中国が旗を掲げた翌日の2025年4月下旬、フィリピン沿岸警備隊は、自国の旗を同小島で掲揚する隊員の写真を公開し、フィリピンの主権を主張した。これらの砂州は、領有権が争われているスプラトリー諸島(南沙諸島)にある、フィリピン軍の重要な前哨基地の近くに位置している。
西フィリピン海国家任務部隊は、沿岸警備隊、海軍、海上警察が合同で、フィリピンが排他的経済水域(EEZ)とする南シナ海の「西フィリピン海」における「フィリピン当局の海洋領域認識および管轄権の日常的かつ合法的な行使」を強化するための作戦を実施したと発表した。
5月初旬、フィリピンはさらに、中国共産党が中国の支配下にあると主張する同砂州に関する捏造情報を流布する試みを批判した、とマニラ・タイムズ紙が報じた。
「フィリピンは、その広大な海洋領域の保護に揺るぎない姿勢で取り組んでおり、自国の主権、主権的権利および管轄権の合法的な行使を損なう虚偽の主張に対して断固として闘う」とフィリピン国家海洋評議会は述べた。
中国は旗を立てる前に、サンディ・ケイのサンゴの損傷はフィリピンの責任だと非難する、一見もっともらしい報告書を発表した。
フィリピン国家海洋評議会は、中国がパグアサ島とその小島周辺の環境を悪化させているとして非難している。フィリピン通信社によると、同評議会は、この海域における中国船舶による継続的な違法な船団行動、およびフィリピンが「サモラ礁」と呼ぶスビ礁における中国の大規模な人工島建設が、環境破壊を引き起こしたと主張している。
「フィリピンは、国際法に基づく海洋権に則り、西フィリピン海における合法かつ日常的な活動を継続しつつ、紛争解決のための平和的手段と、相違を管理するための建設的なアプローチを一貫して追求していく」と フィリピン国家海洋評議会は述べた。

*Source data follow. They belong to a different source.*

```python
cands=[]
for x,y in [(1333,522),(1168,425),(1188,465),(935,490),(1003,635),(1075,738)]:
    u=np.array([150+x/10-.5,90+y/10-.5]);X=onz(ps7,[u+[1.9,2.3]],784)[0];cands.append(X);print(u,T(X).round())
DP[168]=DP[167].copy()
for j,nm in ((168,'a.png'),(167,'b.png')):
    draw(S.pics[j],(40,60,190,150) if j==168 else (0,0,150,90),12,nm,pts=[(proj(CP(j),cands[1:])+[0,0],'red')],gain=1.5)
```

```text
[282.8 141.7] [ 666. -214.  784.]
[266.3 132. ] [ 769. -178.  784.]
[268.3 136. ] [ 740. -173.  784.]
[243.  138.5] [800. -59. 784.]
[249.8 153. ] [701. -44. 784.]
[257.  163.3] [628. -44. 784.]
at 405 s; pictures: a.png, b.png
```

中国は、フィリピンが国連海洋法条約(UNCLOS)に基づいて提訴し、2016年に国際裁判所が中国の主張を却下し、フィリピンの主張を認めたにもかかわらず、スプラトリー諸島(南沙諸島)やサンディ・ケイを含む、資源の豊富な南シナ海のほとんどを自国の領土と主張している。ブルネイ、マレーシア、ベトナムも、世界的に重要な貿易ルートであるこの海域の一部を領有権を主張している。
サンディ・ケイは、スプラトリー諸島(南沙諸島)で最大の、そしてフィリピンにとって最も戦略的に重要な前哨基地であるパグアサ島近くにある。

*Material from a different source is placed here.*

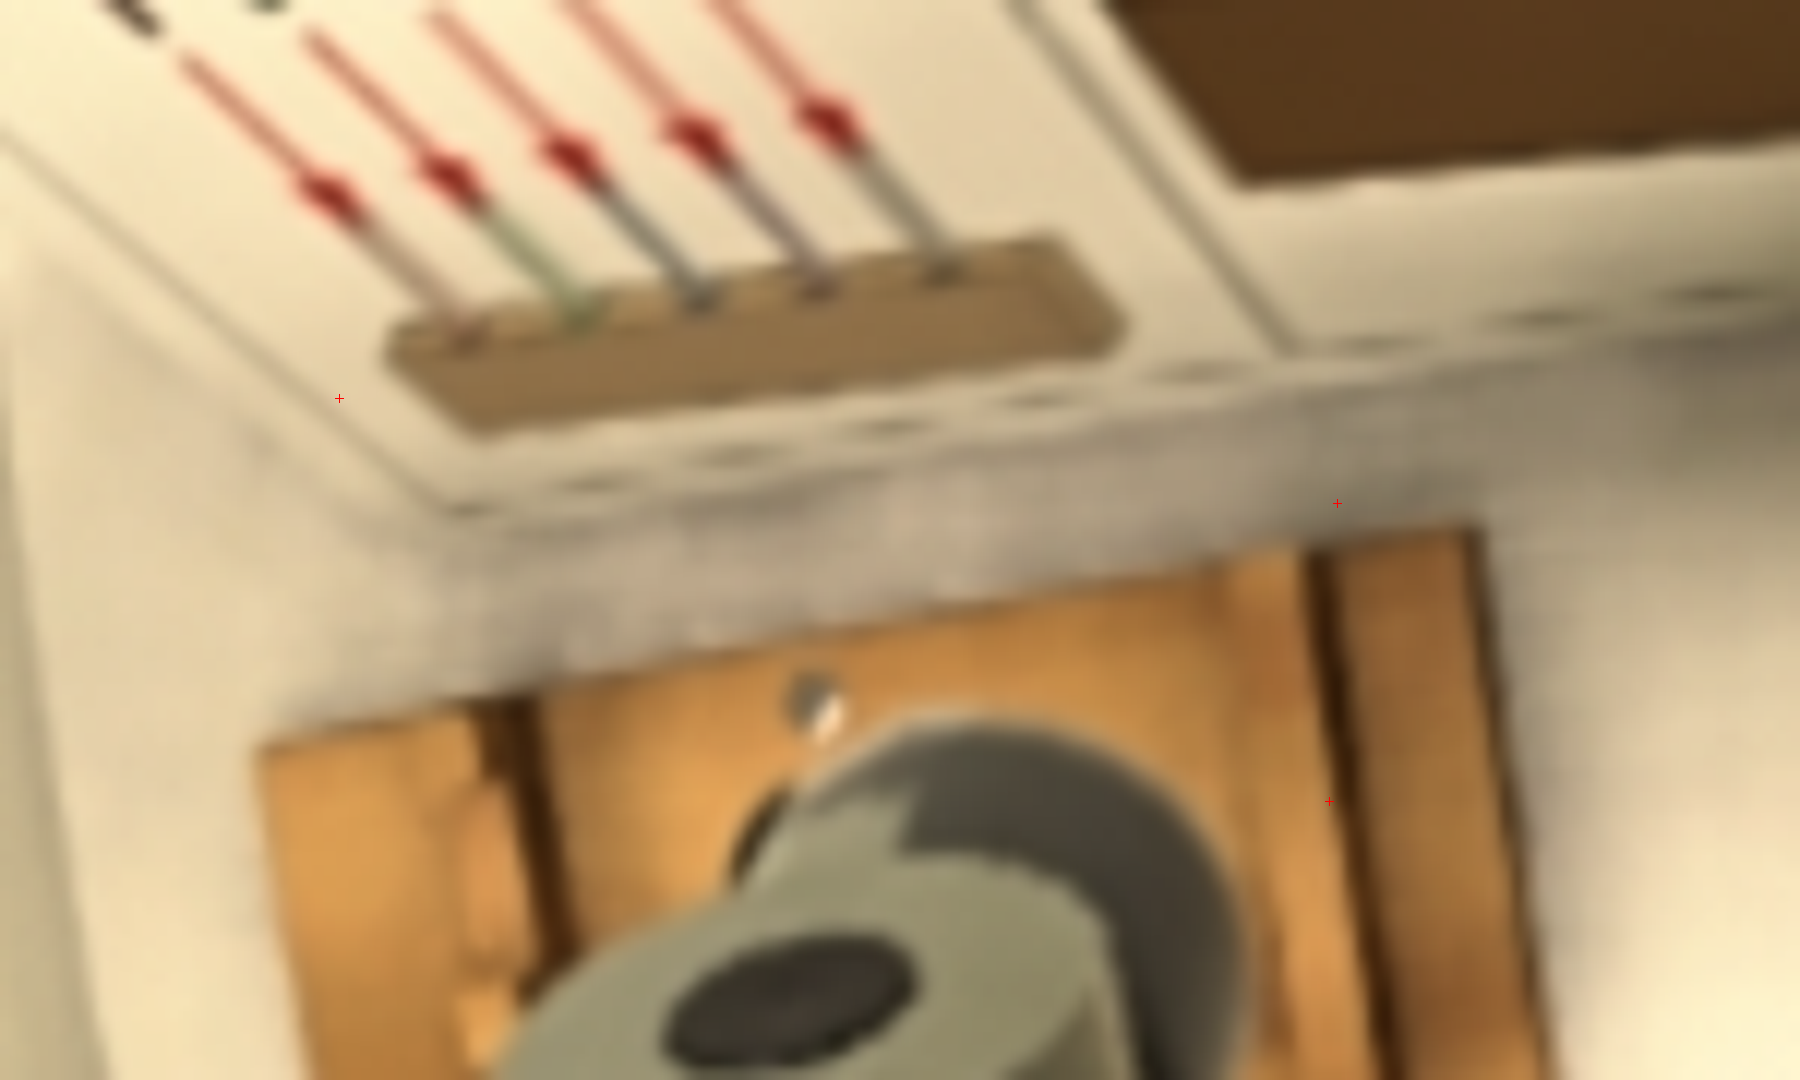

「中国がそこに特定の軍事インフラを建設した場合、近隣のフィリピン諸島の活動を厳重に監視することができる」と、オーストラリアのローウィー研究所(Lowy Institute)東南アジアプログラムの研究員、アブドゥル・ラーマン・ヤコブ(Abdul Rahman Yaacob)氏はCNAのニュースサイトで述べている。
国連海洋法条約に基づき、サンディ・ケイは恒久的に水没している岩礁と分類され、その海岸から 12 海里の領海を主張する権利がある、とアナリストたちは指摘する。さらに、この小島は、フィリピン・パラワン州カラヤン市の主要島であるパガサ島から約2海里の距離にあり、同島の排他的経済水域内にある。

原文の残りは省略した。